The feminine potential that lies within men is often spoken about in terms of caretaking and parenting, rather than with regard to exploring sensuality, beauty, and softness.

In Man-Made Woman, Cremin writes of “hegemonic masculinity” and reminds us of the power of opting-out. “Dissidents are useful . . . because their evident hostility to the regime demonstrates that people can also freely oppose it, thereby supporting the view that a choice can freely be made.” A truly progressive man, then, would be one who rejects the social and economic advantages that come from hegemonic masculinity and patriarchal conformity. A “feminine flourish,” as Cremin puts it, of perfume or lipstick or a silk blouse would undercut a man’s power immediately in both the workplace and on the sexual market. But why is that still true, other than because men are heavily invested in retaining old forms and modes of power, and are unwilling to take even the smallest step toward voluntarily relinquishing it—as well as having a disinterest in, or belittling viewpoint of, femininity and women, and a fear of being mistaken for gay? You know, small things like that. The feminine potential that lies within men is often spoken about in terms of caretaking and parenting within marriages and nuclear families—which are forms of patriarchal control, too—rather than with regard to exploring sensuality, beauty, and softness.

When we remove forms of control, we are left to act freely on our desires. A liberated economy, then, would not delete fashion, cosmetics and perfumes, and high-heeled shoes from our world. It would give men and women equal access to such pleasures. Women have long been oppressed by compulsive femininity, the injunction to present themselves as beautiful or sexy in order to advance themselves socially and economically. But the solution is not to chuck it all over for a blank uniform or a more masculine presentation. Wouldn’t it be better to remove the pressures of gender conformity so that one could freely choose whether or not to participate? To make clothing and cosmetics not about pleasing an employer or a prospective husband, but about play and creative expression? Feminism has debated this argument for decades, swinging between bra-burning and odes to the pleasure of the high heel, but the question is not an either/or, it’s more open: what would it feel like to give an enthusiastic yes to all forms? To choose a silk skirt because of the sensation of it brushing against your thigh, to choose a bright red lipstick because it makes you smile to see it in the mirror, to choose a pink scarf because the color works against the gray urban landscape.
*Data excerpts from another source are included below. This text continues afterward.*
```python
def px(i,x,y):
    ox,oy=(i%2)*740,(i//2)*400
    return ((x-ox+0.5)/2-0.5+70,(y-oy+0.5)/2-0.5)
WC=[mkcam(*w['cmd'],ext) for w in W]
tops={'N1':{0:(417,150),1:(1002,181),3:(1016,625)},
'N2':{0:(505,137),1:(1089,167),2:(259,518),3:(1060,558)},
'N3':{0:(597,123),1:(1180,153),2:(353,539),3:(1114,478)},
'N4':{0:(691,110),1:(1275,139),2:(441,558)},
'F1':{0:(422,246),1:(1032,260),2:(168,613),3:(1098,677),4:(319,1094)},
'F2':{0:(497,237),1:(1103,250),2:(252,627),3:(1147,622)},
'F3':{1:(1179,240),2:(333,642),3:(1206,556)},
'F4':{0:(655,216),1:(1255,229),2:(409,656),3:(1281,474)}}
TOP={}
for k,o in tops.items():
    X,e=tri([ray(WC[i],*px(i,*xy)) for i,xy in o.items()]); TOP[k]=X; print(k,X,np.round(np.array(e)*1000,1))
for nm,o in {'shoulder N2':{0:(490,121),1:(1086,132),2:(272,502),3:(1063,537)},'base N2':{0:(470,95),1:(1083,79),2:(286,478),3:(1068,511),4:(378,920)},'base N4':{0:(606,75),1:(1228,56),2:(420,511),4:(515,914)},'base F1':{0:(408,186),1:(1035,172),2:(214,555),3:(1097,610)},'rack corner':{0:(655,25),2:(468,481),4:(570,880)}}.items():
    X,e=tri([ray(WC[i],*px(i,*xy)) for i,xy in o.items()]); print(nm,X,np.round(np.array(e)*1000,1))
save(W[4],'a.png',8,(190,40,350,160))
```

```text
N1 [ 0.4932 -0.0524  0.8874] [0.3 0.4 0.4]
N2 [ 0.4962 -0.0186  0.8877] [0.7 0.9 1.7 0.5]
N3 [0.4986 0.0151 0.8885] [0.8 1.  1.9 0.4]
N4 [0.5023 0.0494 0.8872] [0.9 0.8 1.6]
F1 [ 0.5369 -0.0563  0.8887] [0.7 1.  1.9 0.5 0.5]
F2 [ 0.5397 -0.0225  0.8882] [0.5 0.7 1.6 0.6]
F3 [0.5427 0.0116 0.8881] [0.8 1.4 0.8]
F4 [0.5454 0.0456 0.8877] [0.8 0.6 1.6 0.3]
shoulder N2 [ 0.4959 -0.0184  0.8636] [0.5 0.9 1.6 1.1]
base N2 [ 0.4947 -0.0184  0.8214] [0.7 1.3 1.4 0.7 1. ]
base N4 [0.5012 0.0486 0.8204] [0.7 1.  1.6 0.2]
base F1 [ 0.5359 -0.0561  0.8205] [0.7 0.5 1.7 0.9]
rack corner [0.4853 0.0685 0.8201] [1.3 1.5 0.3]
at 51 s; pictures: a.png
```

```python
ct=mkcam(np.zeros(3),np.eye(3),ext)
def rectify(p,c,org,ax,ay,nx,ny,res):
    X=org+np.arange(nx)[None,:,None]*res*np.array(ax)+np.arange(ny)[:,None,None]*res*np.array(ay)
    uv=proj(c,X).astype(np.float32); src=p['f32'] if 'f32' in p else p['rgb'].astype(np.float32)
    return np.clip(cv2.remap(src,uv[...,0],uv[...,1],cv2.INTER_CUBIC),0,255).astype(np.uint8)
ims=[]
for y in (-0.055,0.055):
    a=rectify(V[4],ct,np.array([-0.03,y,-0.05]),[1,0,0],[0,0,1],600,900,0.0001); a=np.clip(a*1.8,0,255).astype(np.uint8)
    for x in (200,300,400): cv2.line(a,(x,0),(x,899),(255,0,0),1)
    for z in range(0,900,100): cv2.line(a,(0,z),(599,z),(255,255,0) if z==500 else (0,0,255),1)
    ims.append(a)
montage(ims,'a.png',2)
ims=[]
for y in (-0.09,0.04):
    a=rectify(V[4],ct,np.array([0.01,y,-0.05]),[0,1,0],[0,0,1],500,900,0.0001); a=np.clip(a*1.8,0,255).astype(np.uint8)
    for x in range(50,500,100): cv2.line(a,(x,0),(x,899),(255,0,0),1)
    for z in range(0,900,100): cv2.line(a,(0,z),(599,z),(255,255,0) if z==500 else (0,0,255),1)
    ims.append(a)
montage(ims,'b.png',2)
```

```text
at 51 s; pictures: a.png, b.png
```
And at other times to say fuck it, and choose something ugly but comfortable because that is what you desire.

Men who are afraid of, and hostile to, femininity will not create a world of liberated, sensual men. Nor will they make a place safe for women.

But men who are afraid of, and hostile to, femininity will not create a world of liberated, sensual men. Nor will they make a place safe for women, as all of our futures still look male and masculinity-dominated, at least if we go by the dreams of the men trying to create those futures. Patriarchy can and will still exist under socialism unless men are liberated from hegemonic masculinity. The men who run revolutions are nothing if not heavily invested in their own power.

At a party, Emma Goldman was dancing. As she recounts in Living My Life, a comrade pulled her aside and admonished her that revolutionaries and anarchists do not dance. How can anyone take someone who dances seriously? Anarchism, she snapped back, is about liberation, not inventing new forms of control. Anarchism is about joy. In her 1931 book she writes, “I want freedom, the right to self-expression, everybody’s right to beautiful, radiant things.” I, too, want this. Even for men.